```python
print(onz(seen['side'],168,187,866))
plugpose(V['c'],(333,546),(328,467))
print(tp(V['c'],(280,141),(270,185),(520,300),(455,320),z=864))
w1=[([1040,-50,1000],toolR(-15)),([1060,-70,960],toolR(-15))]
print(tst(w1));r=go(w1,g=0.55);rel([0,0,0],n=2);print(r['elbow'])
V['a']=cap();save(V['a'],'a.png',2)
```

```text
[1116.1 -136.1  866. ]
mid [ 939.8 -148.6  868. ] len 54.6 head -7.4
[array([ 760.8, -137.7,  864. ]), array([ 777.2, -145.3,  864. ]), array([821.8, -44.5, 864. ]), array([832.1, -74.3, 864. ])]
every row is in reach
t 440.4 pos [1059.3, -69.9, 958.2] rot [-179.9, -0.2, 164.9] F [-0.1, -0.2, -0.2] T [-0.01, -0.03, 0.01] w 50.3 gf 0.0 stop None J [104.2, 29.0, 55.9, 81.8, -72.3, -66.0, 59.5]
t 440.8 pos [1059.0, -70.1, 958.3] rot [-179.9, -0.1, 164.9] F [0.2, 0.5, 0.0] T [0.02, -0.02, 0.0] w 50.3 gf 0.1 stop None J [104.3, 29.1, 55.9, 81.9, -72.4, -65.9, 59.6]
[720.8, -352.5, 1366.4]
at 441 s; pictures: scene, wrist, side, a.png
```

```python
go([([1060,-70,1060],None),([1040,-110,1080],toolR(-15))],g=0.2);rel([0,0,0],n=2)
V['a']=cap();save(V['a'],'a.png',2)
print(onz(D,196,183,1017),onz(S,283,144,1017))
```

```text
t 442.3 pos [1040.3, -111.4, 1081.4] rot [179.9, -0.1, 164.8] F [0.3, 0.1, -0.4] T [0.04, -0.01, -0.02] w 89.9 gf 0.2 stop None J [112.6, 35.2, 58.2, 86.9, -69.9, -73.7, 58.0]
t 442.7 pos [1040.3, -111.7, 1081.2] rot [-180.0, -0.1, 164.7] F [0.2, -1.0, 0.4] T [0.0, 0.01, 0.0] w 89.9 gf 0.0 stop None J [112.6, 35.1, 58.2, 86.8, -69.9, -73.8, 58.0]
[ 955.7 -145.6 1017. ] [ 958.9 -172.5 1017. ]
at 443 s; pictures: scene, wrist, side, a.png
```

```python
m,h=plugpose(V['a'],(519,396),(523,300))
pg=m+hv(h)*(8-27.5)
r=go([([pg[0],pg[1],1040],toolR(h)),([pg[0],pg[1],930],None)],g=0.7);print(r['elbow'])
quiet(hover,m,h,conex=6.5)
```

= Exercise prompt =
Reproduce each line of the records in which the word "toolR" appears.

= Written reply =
w1=[([1040,-50,1000],toolR(-15)),([1060,-70,960],toolR(-15))]
go([([1060,-70,1060],None),([1040,-110,1080],toolR(-15))],g=0.2);rel([0,0,0],n=2)
r=go([([pg[0],pg[1],1040],toolR(h)),([pg[0],pg[1],930],None)],g=0.7);print(r['elbow'])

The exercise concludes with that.